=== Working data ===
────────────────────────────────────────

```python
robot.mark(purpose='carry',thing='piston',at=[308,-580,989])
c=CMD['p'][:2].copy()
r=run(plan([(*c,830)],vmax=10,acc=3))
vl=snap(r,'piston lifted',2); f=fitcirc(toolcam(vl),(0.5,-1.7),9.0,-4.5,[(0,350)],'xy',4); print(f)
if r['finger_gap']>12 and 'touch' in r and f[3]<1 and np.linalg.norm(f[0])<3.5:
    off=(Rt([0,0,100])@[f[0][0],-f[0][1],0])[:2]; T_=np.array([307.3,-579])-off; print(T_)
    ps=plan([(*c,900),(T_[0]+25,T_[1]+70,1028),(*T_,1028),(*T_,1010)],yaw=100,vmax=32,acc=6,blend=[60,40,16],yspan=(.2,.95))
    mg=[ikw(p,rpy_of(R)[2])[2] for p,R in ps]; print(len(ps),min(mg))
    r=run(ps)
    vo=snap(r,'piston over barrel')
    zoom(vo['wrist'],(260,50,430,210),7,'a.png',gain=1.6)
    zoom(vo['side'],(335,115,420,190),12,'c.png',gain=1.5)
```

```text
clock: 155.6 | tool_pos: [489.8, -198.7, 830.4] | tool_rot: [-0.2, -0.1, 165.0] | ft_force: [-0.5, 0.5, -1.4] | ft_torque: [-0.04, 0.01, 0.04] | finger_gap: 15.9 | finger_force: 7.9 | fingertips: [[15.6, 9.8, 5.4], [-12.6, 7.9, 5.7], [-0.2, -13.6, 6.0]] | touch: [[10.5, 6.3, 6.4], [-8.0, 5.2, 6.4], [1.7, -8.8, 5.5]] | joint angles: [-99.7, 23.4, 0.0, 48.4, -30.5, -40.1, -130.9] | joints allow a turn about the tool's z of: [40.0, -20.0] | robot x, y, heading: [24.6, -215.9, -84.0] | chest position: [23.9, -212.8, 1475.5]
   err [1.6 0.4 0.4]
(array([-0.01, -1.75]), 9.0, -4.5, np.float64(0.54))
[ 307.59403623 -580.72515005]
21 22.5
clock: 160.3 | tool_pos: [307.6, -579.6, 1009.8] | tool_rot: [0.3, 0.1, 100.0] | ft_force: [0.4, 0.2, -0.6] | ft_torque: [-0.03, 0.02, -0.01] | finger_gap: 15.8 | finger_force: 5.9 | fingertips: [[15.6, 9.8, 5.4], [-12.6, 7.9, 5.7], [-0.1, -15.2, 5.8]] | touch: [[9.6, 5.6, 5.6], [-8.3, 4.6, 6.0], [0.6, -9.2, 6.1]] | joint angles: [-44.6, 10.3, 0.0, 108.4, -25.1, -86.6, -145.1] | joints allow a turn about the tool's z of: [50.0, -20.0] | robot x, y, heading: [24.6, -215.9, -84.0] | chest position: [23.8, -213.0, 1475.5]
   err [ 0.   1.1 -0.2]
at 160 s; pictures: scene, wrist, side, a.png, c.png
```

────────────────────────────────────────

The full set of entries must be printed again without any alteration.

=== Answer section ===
```python
robot.mark(purpose='carry',thing='piston',at=[308,-580,989])
c=CMD['p'][:2].copy()
r=run(plan([(*c,830)],vmax=10,acc=3))
vl=snap(r,'piston lifted',2); f=fitcirc(toolcam(vl),(0.5,-1.7),9.0,-4.5,[(0,350)],'xy',4); print(f)
if r['finger_gap']>12 and 'touch' in r and f[3]<1 and np.linalg.norm(f[0])<3.5:
    off=(Rt([0,0,100])@[f[0][0],-f[0][1],0])[:2]; T_=np.array([307.3,-579])-off; print(T_)
    ps=plan([(*c,900),(T_[0]+25,T_[1]+70,1028),(*T_,1028),(*T_,1010)],yaw=100,vmax=32,acc=6,blend=[60,40,16],yspan=(.2,.95))
    mg=[ikw(p,rpy_of(R)[2])[2] for p,R in ps]; print(len(ps),min(mg))
    r=run(ps)
    vo=snap(r,'piston over barrel')
    zoom(vo['wrist'],(260,50,430,210),7,'a.png',gain=1.6)
    zoom(vo['side'],(335,115,420,190),12,'c.png',gain=1.5)
```

```text
clock: 155.6 | tool_pos: [489.8, -198.7, 830.4] | tool_rot: [-0.2, -0.1, 165.0] | ft_force: [-0.5, 0.5, -1.4] | ft_torque: [-0.04, 0.01, 0.04] | finger_gap: 15.9 | finger_force: 7.9 | fingertips: [[15.6, 9.8, 5.4], [-12.6, 7.9, 5.7], [-0.2, -13.6, 6.0]] | touch: [[10.5, 6.3, 6.4], [-8.0, 5.2, 6.4], [1.7, -8.8, 5.5]] | joint angles: [-99.7, 23.4, 0.0, 48.4, -30.5, -40.1, -130.9] | joints allow a turn about the tool's z of: [40.0, -20.0] | robot x, y, heading: [24.6, -215.9, -84.0] | chest position: [23.9, -212.8, 1475.5]
   err [1.6 0.4 0.4]
(array([-0.01, -1.75]), 9.0, -4.5, np.float64(0.54))
[ 307.59403623 -580.72515005]
21 22.5
clock: 160.3 | tool_pos: [307.6, -579.6, 1009.8] | tool_rot: [0.3, 0.1, 100.0] | ft_force: [0.4, 0.2, -0.6] | ft_torque: [-0.03, 0.02, -0.01] | finger_gap: 15.8 | finger_force: 5.9 | fingertips: [[15.6, 9.8, 5.4], [-12.6, 7.9, 5.7], [-0.1, -15.2, 5.8]] | touch: [[9.6, 5.6, 5.6], [-8.3, 4.6, 6.0], [0.6, -9.2, 6.1]] | joint angles: [-44.6, 10.3, 0.0, 108.4, -25.1, -86.6, -145.1] | joints allow a turn about the tool's z of: [50.0, -20.0] | robot x, y, heading: [24.6, -215.9, -84.0] | chest position: [23.8, -213.0, 1475.5]
   err [ 0.   1.1 -0.2]
at 160 s; pictures: scene, wrist, side, a.png, c.png
```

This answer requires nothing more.